SHEBOYGAN, Wis. -- Fresh Brands here said it was returning to its roots. The company will shift its focus back to seeking growth as a full-service wholesaler to its franchisees rather than trying to increase revenues through retail acquisitions.
During a conference call to discuss results for the fourth quarter and fiscal year ended Jan. 3, John Dahly, chief financial officer, said, "This was our successful strategy for many years prior to 2000." Dahly became the company's CFO in December, a position he had retired from in 2001.
Fresh Brands is currently conducting a search for a new chief executive officer, following the November departure of Elwood Winn, who had been CEO since 2000 and acting CFO since September. Under Winn, the company sought to grow by acquiring one or two small chains a year, a strategy that resulted in only one deal -- the 2001 acquisition of Dick's Supermarkets, an eight-store chain.
Dahly told conference call participants that Fresh Brands now intends to place "a greater emphasis on improving the results of its current operations" and on fixing "what went wrong with the company under the past administration."
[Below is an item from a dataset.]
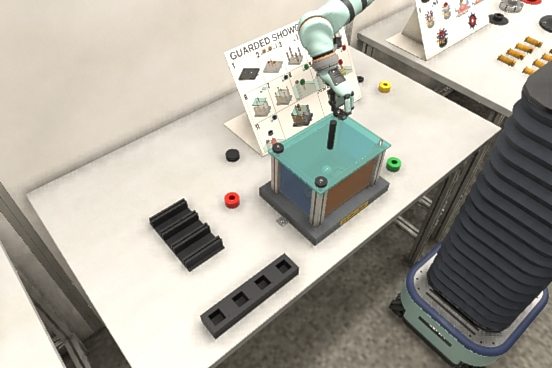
As part of this effort, the company said it would close five underperforming corporate stores -- three in Wisconsin (Appleton, Oshkosh and Racine) as well as two in Illinois (South Elgin and Algonquin) -- and one underperforming franchised unit in Fort Atkinson, Wis. The closings will result in an after-tax charge of $5.8 million, according to Fresh Brands.
In all, the company announced $10.8 million in after-tax charges for such items as the store closings, $2 million in uncollectible franchisee receivables, and a $1.4 million write-off related to financial reporting and accounting software purchased in 2000 that Fresh Brands has decided not to use.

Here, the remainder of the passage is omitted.